Normalmente vemos a las ciudades desde adentro, cuando ya estamos sumergidos
en sus calles, o cuando las contemplamos desde la altura. Las ciudades
portuarias tienen el privilegio que las podemos ver desde afuera: desde el mar,
es decir de perfil, recortadas contra el horizonte. Ese perfil de algunas ciudades será el tema
para estas disquisiciones viajeras tema que se me ocurrió al leer a Tomas Mann quien
en “Muerte en Venecia” nos dice que al acercarse el barco a Venecia,
al viajero, “…se presentaba a la
vista la magnífica perspectiva, la deslumbradora composición de fantásticos
edificios que la república mostraba a los ojos asombrados de los navegantes que
llegaban a la ciudad; la graciosa
magnificencia del palacio y del Puente de los Suspiros, las columnas con santos
y leones, la fachada pomposa del fantástico, templo, la puerta y el gran reloj,
y comprendió entonces que llegar por tierra a Venecia, bajando de la estación,
era como entrar a un palacio por la escalera de servicio. Había que llegar,
pues, en barco…”
Entonces reviví esos minutos dorados en que precisamente hice lo
indicado: llegar a Venecia en barco. Al deslizarse el crucero frente a la
ciudad, en busca del muelle, la esplendorosa y Serenísima ciudad vista en su
perfil desfiló ante nuestros ojos. Desde la altura del puente trece del crucero
la ciudad era otra. Que diferente de la reducida visión que se nos presenta
cuando llegamos en tren.
Pensé entonces que algunas ciudades tienen el privilegio de poder
apreciar su perfil desde el mar.
Nueva York. Desde el mar su perfil es inconfundible,
inolvidable e impactante. No es el mismo que puede verse caminando por sus
avenidas ni desde el la ventanilla del avión. Aún lejos del puerto, desde el crucero podemos ver el mismo panorama que emocionó
hasta las lágrimas a los miles de inmigrantes irlandeses o italianos, ante la
estatua de la Libertad, el bosque de rascacielos, el verdor de sus parques, la
actividad de sus avenidas. Al
desembarcar, la imagen del perfil de la ciudad se desvanece y nos enfrentamos
al ritmo frenético de la vida cuotidiana, de sus tumultos, de sus ruidos y
estridencias, pero que de ninguna forma
le hacen perder encanto a esta maravillosa metrópolis.
Malta. La Vallette. Empieza a amanecer y el barco se aproxima al
puerto. La primera impresión es que la ciudad y la isla son de oro. El sol la
golpea horizontalmente y sus edificios resplandecen.
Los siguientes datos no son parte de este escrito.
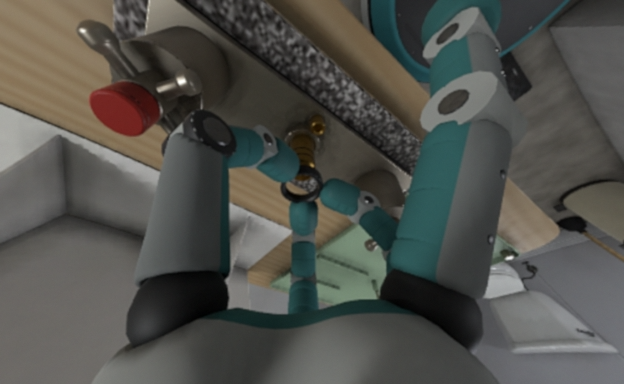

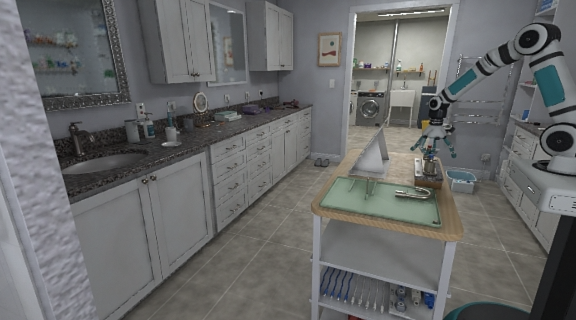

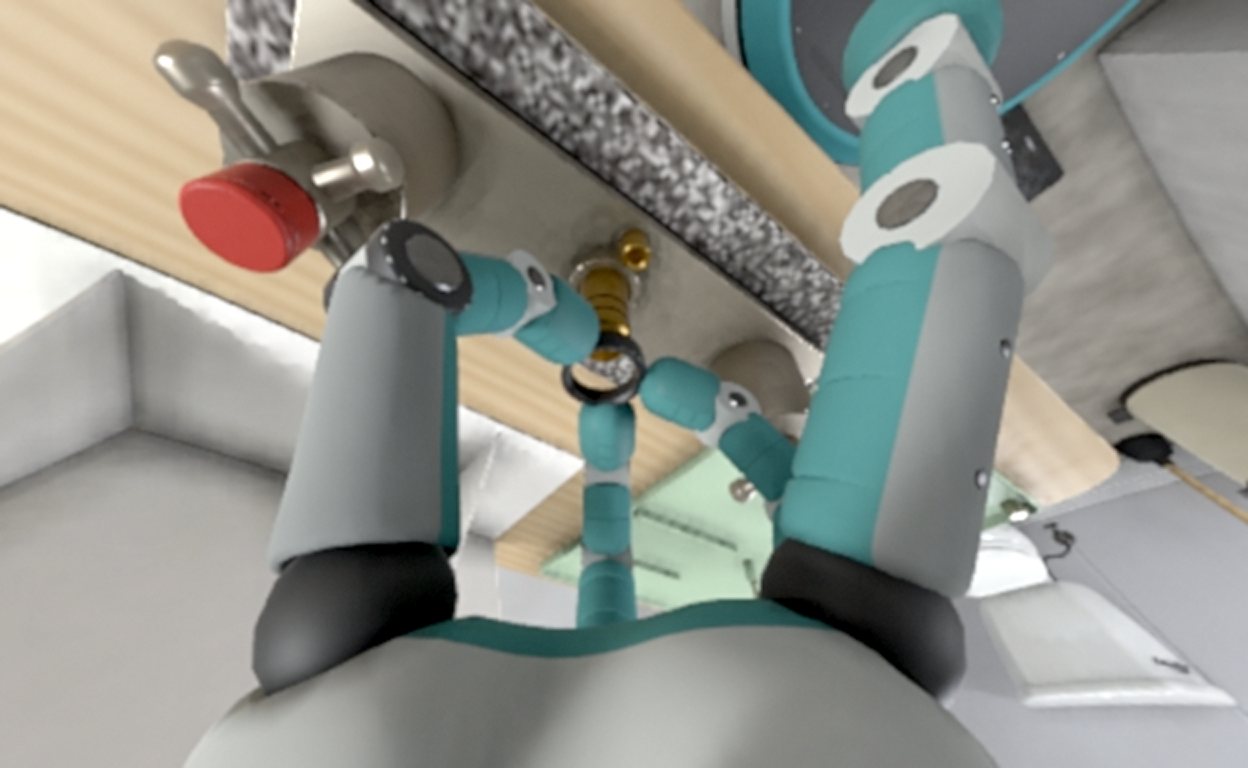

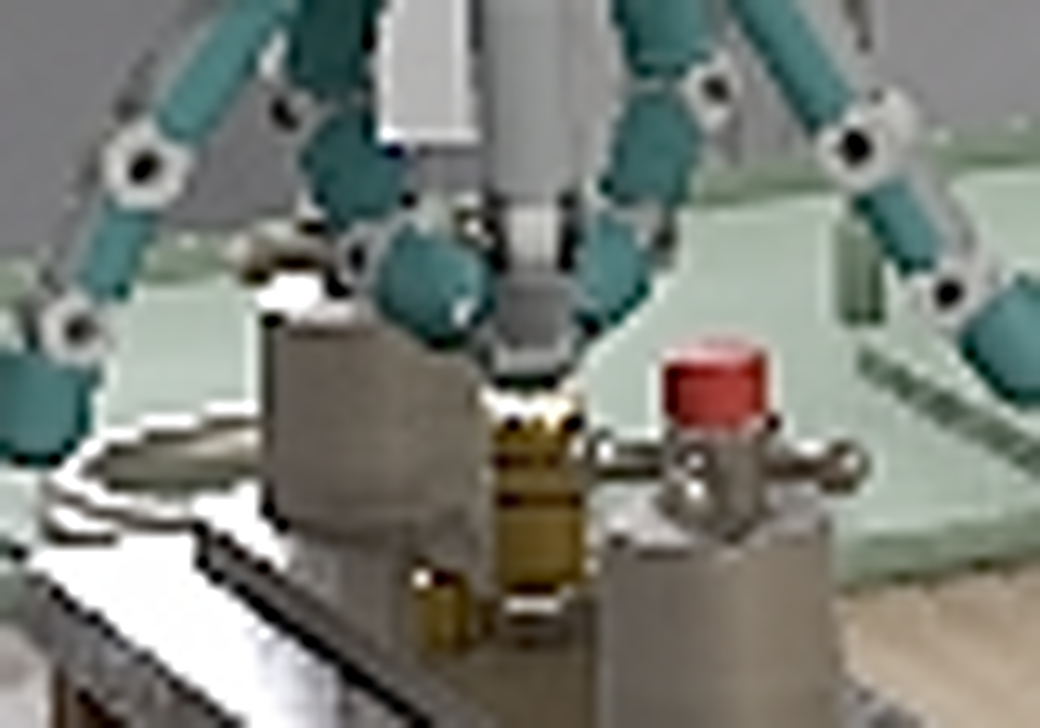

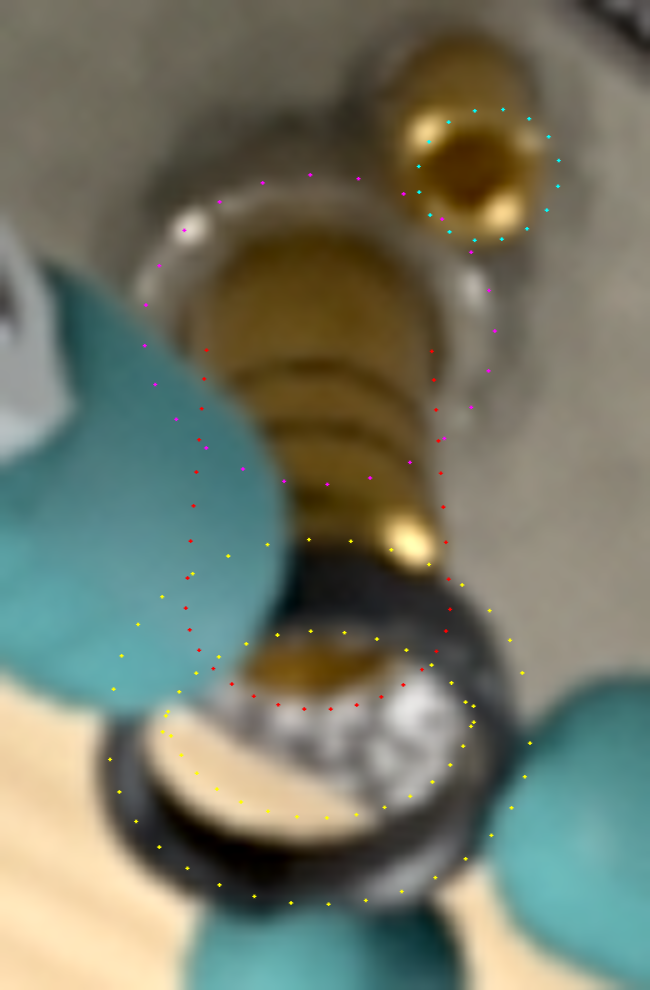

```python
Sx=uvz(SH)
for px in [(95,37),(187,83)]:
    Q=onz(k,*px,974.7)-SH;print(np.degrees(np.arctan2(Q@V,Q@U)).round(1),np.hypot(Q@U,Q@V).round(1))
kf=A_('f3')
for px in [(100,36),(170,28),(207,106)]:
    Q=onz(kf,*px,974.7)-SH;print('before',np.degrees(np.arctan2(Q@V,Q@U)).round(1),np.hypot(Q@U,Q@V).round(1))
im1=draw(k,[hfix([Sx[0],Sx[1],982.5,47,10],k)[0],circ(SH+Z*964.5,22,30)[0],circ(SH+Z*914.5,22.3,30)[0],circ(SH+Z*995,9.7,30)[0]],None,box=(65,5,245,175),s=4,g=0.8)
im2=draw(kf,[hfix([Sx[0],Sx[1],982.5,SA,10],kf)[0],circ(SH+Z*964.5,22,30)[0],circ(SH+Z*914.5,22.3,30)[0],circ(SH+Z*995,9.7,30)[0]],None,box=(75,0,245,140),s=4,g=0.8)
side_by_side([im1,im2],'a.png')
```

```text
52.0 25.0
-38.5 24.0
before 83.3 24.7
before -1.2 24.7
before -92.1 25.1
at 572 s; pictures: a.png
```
Sorrento: Desde el puente del crucero quisiera uno
demorar el desembarco para gozar del
paisaje de su entorno: espectaculares acantilados, montaña florecida, lindas casas sobre el borde
de la serpenteante carretera de la Campania, la ciudad, más pueblo que ciudad,
respira alegría, sol, calles bordeadas
de coloridas tiendas, iglesias, pequeñas plazas. Pero desembarcamos y nos encontramos con lo que desde lejos no podemos disfrutar:
amabilidad, el limoncello, y la más maravillosa pizza del mundo.
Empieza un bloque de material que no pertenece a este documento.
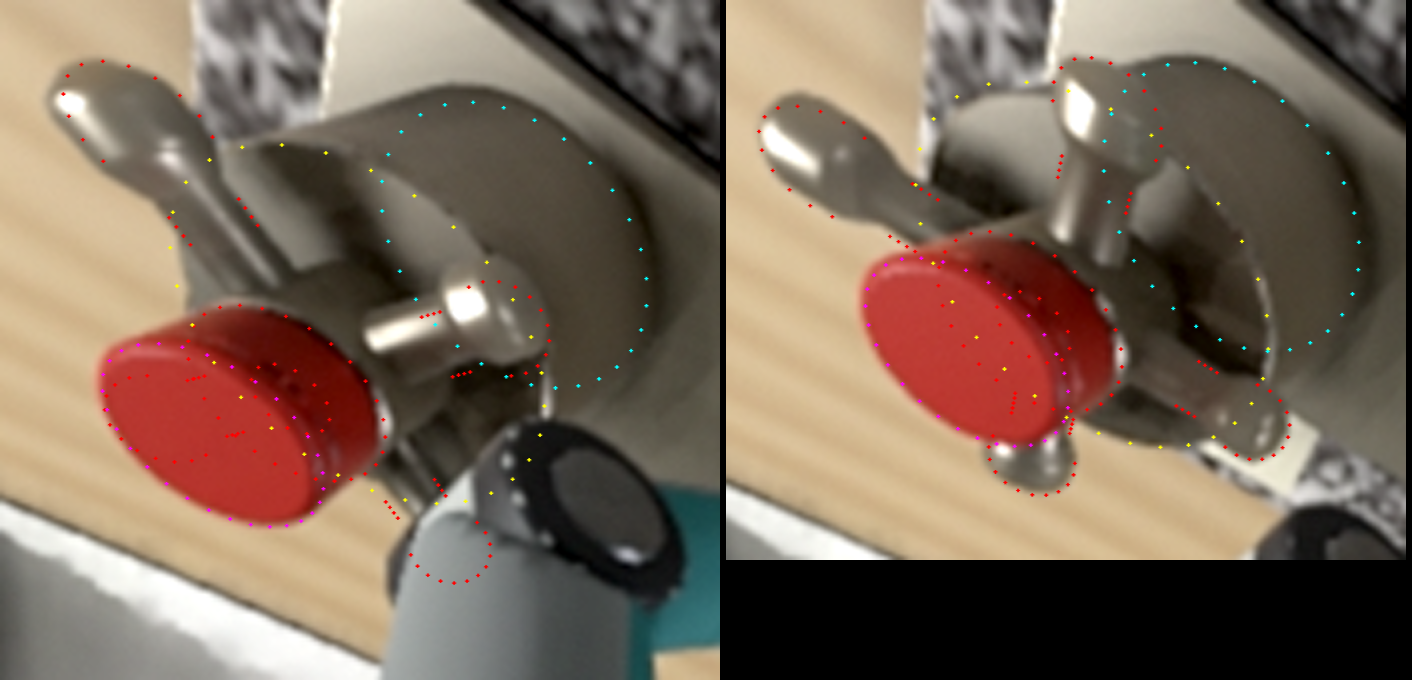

Ciudades de las islas griegas: Son muchas y necesaria y afortunadamente
solo se puede llegar a ellas en barco. De
modo que la primera impresión es su perfil. Todas distintas y todas iguales. Playa y
montaña. Casas de un blanco resplandeciente. Puertas y ventanas azules.
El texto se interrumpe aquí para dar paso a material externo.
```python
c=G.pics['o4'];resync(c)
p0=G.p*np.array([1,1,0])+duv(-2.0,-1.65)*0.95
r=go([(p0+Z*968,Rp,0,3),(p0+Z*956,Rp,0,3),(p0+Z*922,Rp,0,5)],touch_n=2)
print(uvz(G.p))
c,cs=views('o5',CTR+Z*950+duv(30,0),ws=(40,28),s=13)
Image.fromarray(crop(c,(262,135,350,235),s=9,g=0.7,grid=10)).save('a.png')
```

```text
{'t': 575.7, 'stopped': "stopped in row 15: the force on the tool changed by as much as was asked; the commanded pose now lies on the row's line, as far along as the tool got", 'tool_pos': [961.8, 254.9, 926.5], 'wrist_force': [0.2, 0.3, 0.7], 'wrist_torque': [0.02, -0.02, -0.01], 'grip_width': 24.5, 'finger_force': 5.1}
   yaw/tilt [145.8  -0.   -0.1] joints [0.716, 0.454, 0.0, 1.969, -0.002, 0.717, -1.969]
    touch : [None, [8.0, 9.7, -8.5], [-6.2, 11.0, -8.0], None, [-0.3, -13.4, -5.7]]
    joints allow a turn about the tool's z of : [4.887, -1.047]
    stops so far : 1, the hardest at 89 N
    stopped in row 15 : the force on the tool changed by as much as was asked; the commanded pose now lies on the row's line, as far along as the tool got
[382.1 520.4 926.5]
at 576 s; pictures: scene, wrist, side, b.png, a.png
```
Patios y pequeñas plazoletas con emparrados y coloridos y pequeños
restaurantes. Algunas montañas con
olivos. Todo lo podemos apreciar desde nuestro barco. Al acercarse podemos
encontrar las diferencias entre Myconos,
Creta, Santorini, Corfú, Poros, Aegina, Hidra… Sus pequeñas iglesias ortodoxas
con sus cúpulas azules que se confunden con el azul del cielo. Algunas con Molinos de viento. Todas con decenas de
barcos y barquitos de pescadores en sus marinas. Islas que desde el barco despiertan emociones
estéticas que nos hacen envidiar a sus plácidos moradores a quienes suponemos
alegremente irresponsables como su prototipo el inolvidable Zorba.
San Francisco. Las ciudades de los Estados Unidos en su
gran mayoría carecen de personalidad y todas se identifican por autopistas que
las atraviesan y dividen, los complejos círculos de distribución de vías,
grandes centros comerciales, dificultad para pasear a pie. Son
excepcionales las ciudades como San Francisco, New York, Boston, Los
Ángeles en donde existen andenes y calles para un amable recorrido a pie.
Llegar a San Francisco en barco
es otro espectáculo que impacta gratamente los sentidos: Los puentes, el perfil
de la ciudad que trepa por sus colinas, los viejos muelles, todo hace que este
panorama sea inolvidable y digno de repetirse.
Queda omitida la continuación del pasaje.